Jesús se transfiguró para infundir confianza en sus discípulos (Pedro, Santiago y Juan), que pronto serían testigos de su aparente fracaso, con su pasión y muerte en la cruz. Jesús los anima mostrándoles quién es realmente, anticipándose a la victoria de la resurrección; por un momento los ojos de los discípulos se hacen capaces de ver «las realidades invisibles», la verdadera identidad de Jesús: no solo el verdadero hombre, sino también el verdadero Dios.
Jesús los lleva a una montaña alta. La montaña en la Biblia es el lugar donde Dios se da a conocer; del Sinaí con el don de la ley, pasando con Elías del monte Carmelo al monte Tabor, donde Jesús se revela en su resplandeciente belleza. Dios es hermoso, de una belleza como ninguna en el mundo. Aparecen Moisés y Elías, figuras de la ley y de los profetas, que conversan con Jesús. Representan las Escrituras que nos hablan de Jesús: es decir, donde se puede entender su luz, quién es realmente el Hijo de Dios.
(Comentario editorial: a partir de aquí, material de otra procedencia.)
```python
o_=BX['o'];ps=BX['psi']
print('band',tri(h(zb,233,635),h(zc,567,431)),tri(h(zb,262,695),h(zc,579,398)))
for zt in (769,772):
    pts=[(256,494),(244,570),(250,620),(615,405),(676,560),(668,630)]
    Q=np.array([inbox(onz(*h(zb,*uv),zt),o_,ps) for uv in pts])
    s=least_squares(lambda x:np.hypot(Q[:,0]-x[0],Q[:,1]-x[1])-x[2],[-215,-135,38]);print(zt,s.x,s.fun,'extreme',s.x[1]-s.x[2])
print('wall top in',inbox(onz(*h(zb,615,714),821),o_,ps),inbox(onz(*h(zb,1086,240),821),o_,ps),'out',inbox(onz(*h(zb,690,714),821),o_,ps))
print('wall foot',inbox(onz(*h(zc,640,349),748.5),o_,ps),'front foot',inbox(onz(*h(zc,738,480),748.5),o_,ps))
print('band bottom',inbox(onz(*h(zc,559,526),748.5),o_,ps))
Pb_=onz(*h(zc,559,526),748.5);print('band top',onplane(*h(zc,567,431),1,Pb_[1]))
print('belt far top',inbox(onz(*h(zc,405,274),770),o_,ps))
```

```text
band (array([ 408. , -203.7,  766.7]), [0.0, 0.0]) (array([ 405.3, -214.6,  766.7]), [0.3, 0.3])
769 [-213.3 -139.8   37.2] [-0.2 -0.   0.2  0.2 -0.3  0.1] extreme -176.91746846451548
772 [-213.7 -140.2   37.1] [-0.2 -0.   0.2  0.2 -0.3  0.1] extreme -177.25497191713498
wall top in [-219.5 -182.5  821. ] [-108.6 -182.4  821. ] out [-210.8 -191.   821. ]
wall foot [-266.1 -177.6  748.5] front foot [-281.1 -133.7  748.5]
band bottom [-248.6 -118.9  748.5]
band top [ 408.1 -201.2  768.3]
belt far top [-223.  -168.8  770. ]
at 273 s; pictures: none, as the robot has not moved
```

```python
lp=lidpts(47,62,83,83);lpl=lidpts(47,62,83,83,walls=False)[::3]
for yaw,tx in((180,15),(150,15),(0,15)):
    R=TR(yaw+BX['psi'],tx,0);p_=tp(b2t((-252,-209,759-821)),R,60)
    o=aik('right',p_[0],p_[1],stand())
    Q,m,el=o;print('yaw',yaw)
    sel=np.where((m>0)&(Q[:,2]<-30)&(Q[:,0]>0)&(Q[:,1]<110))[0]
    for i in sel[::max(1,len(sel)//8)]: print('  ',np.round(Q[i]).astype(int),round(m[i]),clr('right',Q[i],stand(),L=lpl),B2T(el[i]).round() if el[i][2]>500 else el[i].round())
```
Dios Padre, con una sola frase, lo confirma: Este, es mi Hijo amado: ¡Escúchenlo! Escucharlo a él, no al parloteo del mundo. Escuchémosle hablarnos a través de la Biblia, a través de su Iglesia y en el secreto de la conciencia. Y aquí Pedro, dice: «Maestro, qué bien se está aquí». Tiene razón: ¡es bueno estar contigo Señor y conocerte! La verdadera belleza es estar con Dios, es conocer su verdadero rostro, amarlo, seguirlo: ¡Lo importante es estar con él! «Lo que seduce a Pedro no es el esplendor del milagro o el encanto de la omnipotencia, sino la belleza del rostro de Jesús, la imagen alta y pura del rostro del hombre, como lo soñó el corazón de Dios» (E. Ronchi). Estando con Jesús, emerge también nuestra verdad, esa belleza divina de nuestro ser celestial que lamentablemente, desde el pecado original y con nuestro posterior «sí» al mal, hemos desfigurado en resentimiento, egoísmo, tristeza, oscuridad y miseria. Como seres hermosos, creados a imagen y semejanza de Dios, a menudo nos hemos desfigurado; nos dejamos acostumbrar a la fealdad, a la mentira, a la indiferencia, al silencio, a la esclavitud del materialismo.
Solo la belleza de Dios puede devolver al mundo la belleza que hemos desechado. Después de la terrible desfiguración del pecado, Jesús propone su transfiguración, su belleza para el retorno a la belleza, a la verdad, a la vida con Dios y en Dios. Jesús nos muestra quién es y quiénes podemos ser en él y con él, nos contagia el encanto de la belleza y su nostalgia. Esa belleza que brilla en los santos, en los hombres y mujeres capaces de entregarse, en los jóvenes generosos y comprometidos con el bien. ¡Solo la belleza salvará al mundo! (F. Dostoievski).